You wrote: "Well this statement presupposes that the issue of slavery had something to do with the cause of the war." Slavery, the spread of slavery to the territories, and the permanence of slavery as an institution had everything to do with the deeper causes of the war -- why the country was so divided and why some people wanted their states to secede from the union, something which no president would allow a state to do unilaterally. So yes, slavery had something -- everything -- to do with the causes of the war.

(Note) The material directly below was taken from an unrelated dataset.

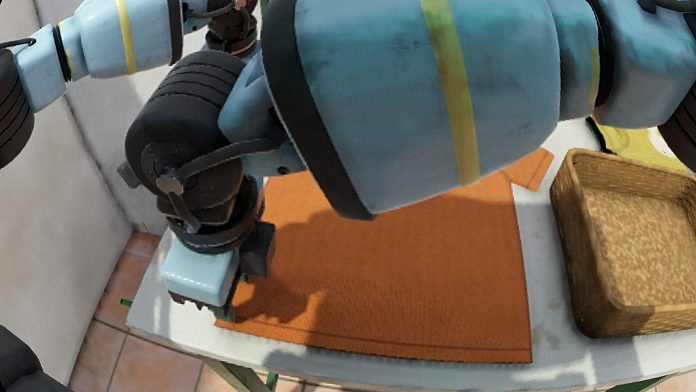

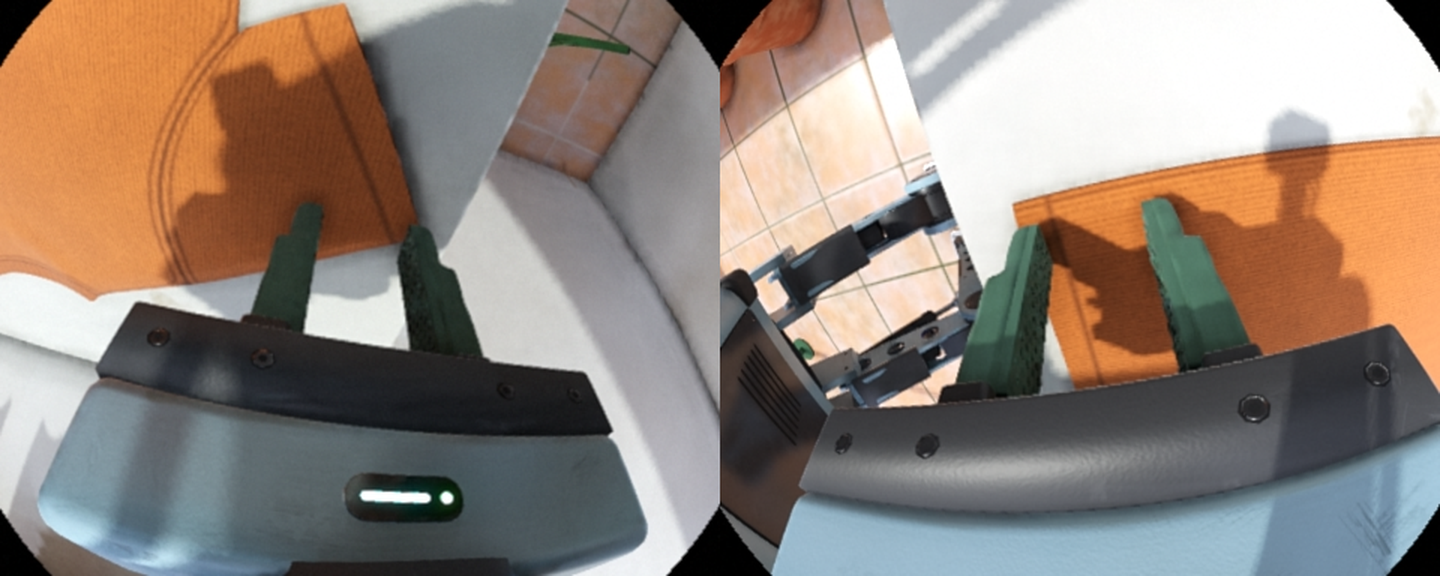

What was the vote in the Congress?
In any case, it wasn't a done deal: Lincoln couldn't just wave his hand and change the Constitution
Really? That's more or less what he did to pass the current 13th amendment. (Through the Senate anyway) Well, hand waving along with bribes, threats and coercion of Southern states by use of the Army, but yeah, he more or less singlehandedly amended the Constitution.
Slavery, the spread of slavery to the territories, and the permanence of slavery as an institution had everything to do with the deeper causes of the war
That makes no sense in light of Lincoln's efforts to protect slavery by amending the constitution. Even if you are correct that 3/4ths of the states wouldn't ratify it, it still speaks to Lincolns' intent.
You cannot rationally claim the war was about ending something the very man who launched the war was trying to further protect just a month earlier.
This is a dichotomy and cognitive dissonance that I find incomprehensible.